Elia had been about to drink but instead, she left the goblet at her bedside chest and stared at it, stunned by the realization that he was just as unsure, insecure and scared as she was. The love that had bloomed between them was a precious thing, as precious as a finely shaped glass and just as brittle. Had fear kept them both from asking the question?
"A woman broken in body and mind, breathlessly waiting for her beloved husband to come to his senses and take her back which she'd accept gracefully and with a kind forgiving heart isn't the image I want to preserve to the realm," she said, poring over every word. "I won't play the Maiden and Mother. The realm will have to take me the way I am. I am not hiding away in the dark. This isn't the example I want to set for Aegon and his sisters. No."
Joy lit his face but still he hesitated. "It might be a dangerous game that you play," he warned.
Elia just laughed, suddenly feeling young and impish, as impish as the little sand demons inhabiting the pools under the light of day. "Sure. But it's one that I can win. Even when Rhaegar set me aside, he made it clear to everyone that the children were his. He made such a great show of being so hurt that he had to give them up. How would it look like if he suddenly proclaims they weren't his? He'll only make himself look even more erratic and foolish in the eyes of his lords. You were at King's Landing all the time from Aegon's conception to his birth. Everyone with half a brain knows that Rhaegar was the only dragon-looking man around me at the time."

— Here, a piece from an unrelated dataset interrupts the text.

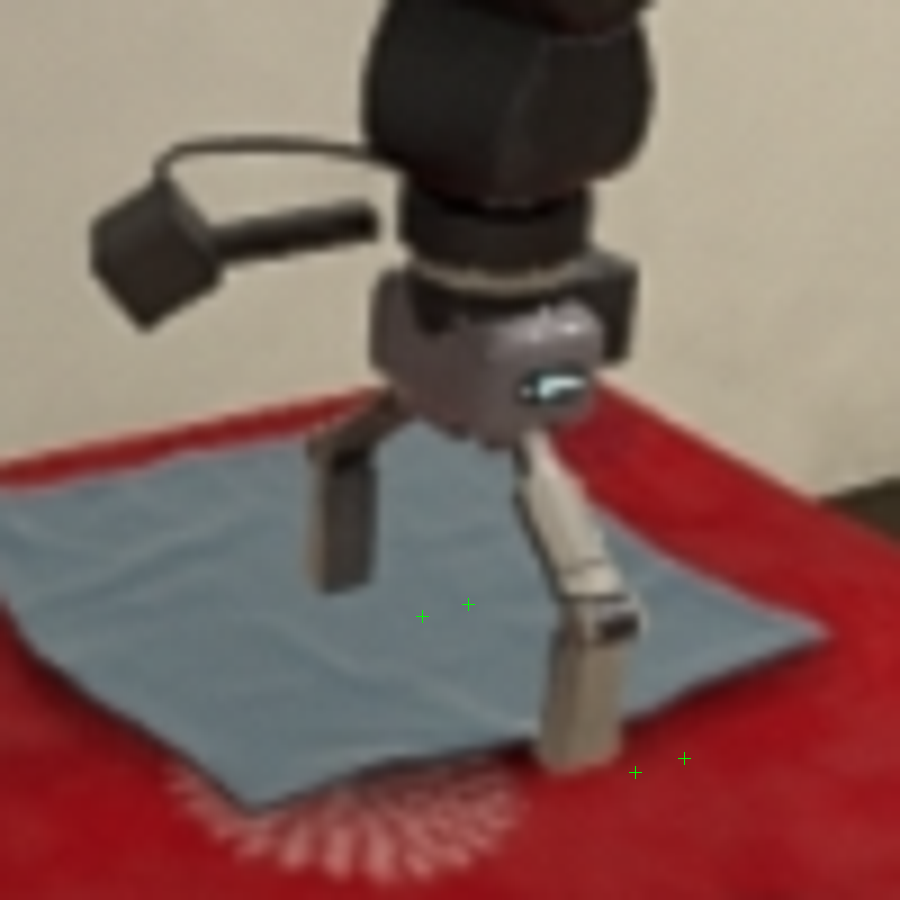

That was all true and great but it wasn't the full extent of Arthur's concerns. "You know we Dornish aren't well-liked there," he said. "Aegon being surrounded by your immorality and mine isn't going to do him much favours with the rest of…"
"And looking at his mother hiding like a brigand will?" Elia challenged, her eyes flashing. "A future king needs morals. I won't be teaching him this if I keep lurking in the darkness and share kisses with you in the coop."
The image was such that Arthur grinned. That was what he had secretly hoped to hear.
"Doran might not like it," he felt obliged to warn her anyway.
Elia's eyes flashed anew at him – in fact, at her absent brother. "That will be very sad indeed," she stated. "But this part of my life is my game and we'll play it by my rules." Her smile became sly. "What say you?"
He closed the distance between them and sealed the new position with a kiss. "What can I say?" he murmured. "It's my duty and pleasure to serve you… in any way you desire."